What kinds of characters are you hoping to play next?
A superhero. I always say that. I don’t think it’ll happen anytime soon, but I’d love to be the first trans guy cast as a superhero. I’d love to be able to show audiences that it isn’t such a crazy thing. The superhero could be trans — that would be cool — or not. Either way, it would be empowering and awesome.
As the entertainment industry is experiencing a reckoning when it comes to masculinity and abuse of power, do you feel like you’d like to see anything change about the way masculinity is represented in pop culture?

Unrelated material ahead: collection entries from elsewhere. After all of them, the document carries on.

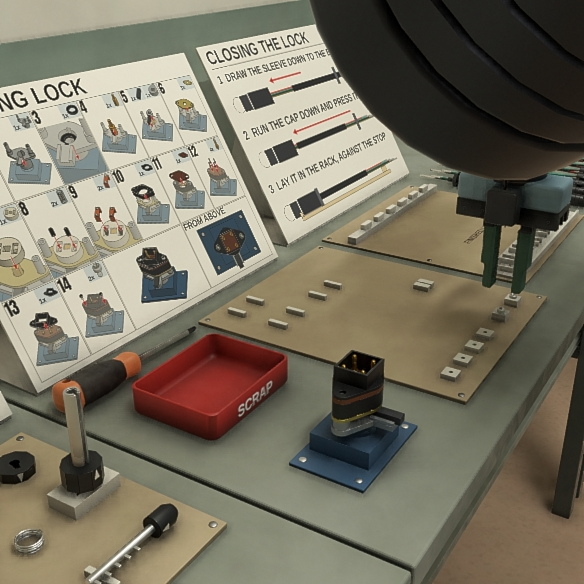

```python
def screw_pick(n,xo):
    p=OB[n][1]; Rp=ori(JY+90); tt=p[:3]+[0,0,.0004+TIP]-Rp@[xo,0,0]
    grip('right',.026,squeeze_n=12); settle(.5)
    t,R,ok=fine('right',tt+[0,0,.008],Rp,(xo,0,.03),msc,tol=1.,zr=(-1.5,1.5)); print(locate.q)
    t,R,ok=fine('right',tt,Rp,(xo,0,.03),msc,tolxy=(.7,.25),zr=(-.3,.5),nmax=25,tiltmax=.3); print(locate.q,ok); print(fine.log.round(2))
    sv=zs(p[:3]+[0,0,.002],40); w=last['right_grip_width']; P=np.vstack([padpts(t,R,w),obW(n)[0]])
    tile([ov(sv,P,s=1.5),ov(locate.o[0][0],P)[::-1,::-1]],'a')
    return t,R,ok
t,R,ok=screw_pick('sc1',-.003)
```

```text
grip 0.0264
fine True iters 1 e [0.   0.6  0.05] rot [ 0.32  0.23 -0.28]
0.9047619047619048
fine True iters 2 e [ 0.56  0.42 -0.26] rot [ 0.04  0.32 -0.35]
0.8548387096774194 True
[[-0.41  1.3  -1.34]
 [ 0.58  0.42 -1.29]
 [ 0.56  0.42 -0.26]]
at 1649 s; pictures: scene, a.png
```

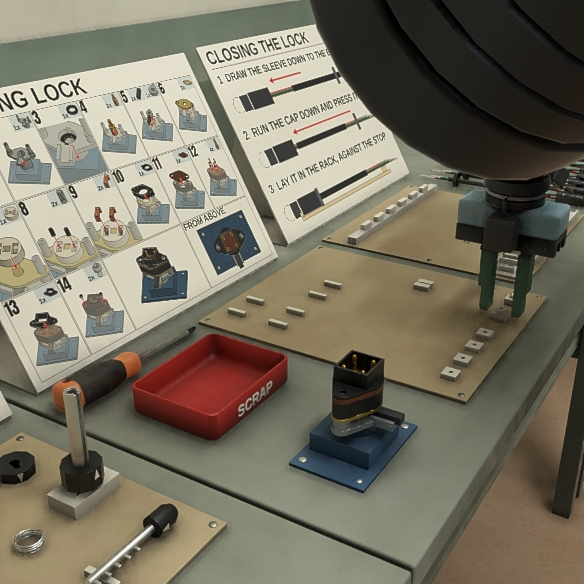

For the majority of my life, masculinity has sort of scared me, because stereotypical masculinity is so aggressive and violent. But it’s also confused me, because I identify as a masculine person and had to both assert that and navigate what it meant for me.
In terms of media, the more gender nonconforming and transgender experiences we represent, the more people are able to rethink their own adherence to certain binaries. But there’s a lot of variety among transgender people, too, and that needs to get explored. For example, two of the characters I’ve played on TV are gay, which is important in terms of representing transmasculine gay men, but I want to see even more experiences portrayed, be them sexual or whatever. I also want to see characters than inhabit the gender spectrum in ways that aren’t so binary, more genderqueer and androgynous characters.